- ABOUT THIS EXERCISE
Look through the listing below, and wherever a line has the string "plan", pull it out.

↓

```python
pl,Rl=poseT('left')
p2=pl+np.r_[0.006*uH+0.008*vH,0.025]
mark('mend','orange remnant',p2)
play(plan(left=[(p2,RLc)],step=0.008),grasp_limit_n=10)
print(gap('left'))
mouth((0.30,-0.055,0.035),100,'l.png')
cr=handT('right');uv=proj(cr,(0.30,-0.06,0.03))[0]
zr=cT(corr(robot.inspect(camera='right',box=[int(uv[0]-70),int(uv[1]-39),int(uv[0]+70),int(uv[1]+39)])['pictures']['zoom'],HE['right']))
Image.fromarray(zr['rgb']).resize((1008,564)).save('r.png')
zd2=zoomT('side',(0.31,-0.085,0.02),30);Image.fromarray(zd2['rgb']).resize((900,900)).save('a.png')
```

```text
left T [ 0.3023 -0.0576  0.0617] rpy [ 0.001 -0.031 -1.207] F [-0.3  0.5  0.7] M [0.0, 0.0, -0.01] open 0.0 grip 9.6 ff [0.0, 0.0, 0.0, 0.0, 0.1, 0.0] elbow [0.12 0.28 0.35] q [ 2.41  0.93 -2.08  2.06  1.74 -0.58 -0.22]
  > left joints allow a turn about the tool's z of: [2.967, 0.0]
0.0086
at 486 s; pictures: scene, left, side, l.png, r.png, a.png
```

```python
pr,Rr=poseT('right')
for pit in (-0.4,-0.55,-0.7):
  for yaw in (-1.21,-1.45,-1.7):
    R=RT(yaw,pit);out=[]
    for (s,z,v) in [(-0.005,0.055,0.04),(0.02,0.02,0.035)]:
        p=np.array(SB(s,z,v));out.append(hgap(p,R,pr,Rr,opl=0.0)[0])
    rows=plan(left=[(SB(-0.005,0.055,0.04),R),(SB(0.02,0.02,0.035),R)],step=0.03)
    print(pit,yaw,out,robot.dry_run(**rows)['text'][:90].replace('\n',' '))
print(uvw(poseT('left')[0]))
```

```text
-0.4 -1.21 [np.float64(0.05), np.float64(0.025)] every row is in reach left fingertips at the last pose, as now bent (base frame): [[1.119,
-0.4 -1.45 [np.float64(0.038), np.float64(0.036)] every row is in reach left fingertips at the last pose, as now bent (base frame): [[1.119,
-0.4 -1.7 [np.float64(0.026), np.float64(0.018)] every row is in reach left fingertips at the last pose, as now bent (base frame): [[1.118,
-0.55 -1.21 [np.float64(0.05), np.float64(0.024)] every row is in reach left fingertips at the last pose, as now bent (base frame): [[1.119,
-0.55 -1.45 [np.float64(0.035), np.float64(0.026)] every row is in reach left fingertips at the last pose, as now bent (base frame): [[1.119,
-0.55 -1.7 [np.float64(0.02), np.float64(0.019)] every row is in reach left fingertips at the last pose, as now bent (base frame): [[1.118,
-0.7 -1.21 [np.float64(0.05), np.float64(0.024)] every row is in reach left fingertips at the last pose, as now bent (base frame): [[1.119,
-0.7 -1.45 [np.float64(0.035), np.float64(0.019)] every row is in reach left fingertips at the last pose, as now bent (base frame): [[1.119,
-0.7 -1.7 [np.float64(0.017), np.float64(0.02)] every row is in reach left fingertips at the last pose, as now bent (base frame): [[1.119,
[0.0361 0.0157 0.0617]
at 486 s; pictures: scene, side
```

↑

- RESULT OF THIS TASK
play(plan(left=[(p2,RLc)],step=0.008),grasp_limit_n=10)
    rows=plan(left=[(SB(-0.005,0.055,0.04),R),(SB(0.02,0.02,0.035),R)],step=0.03)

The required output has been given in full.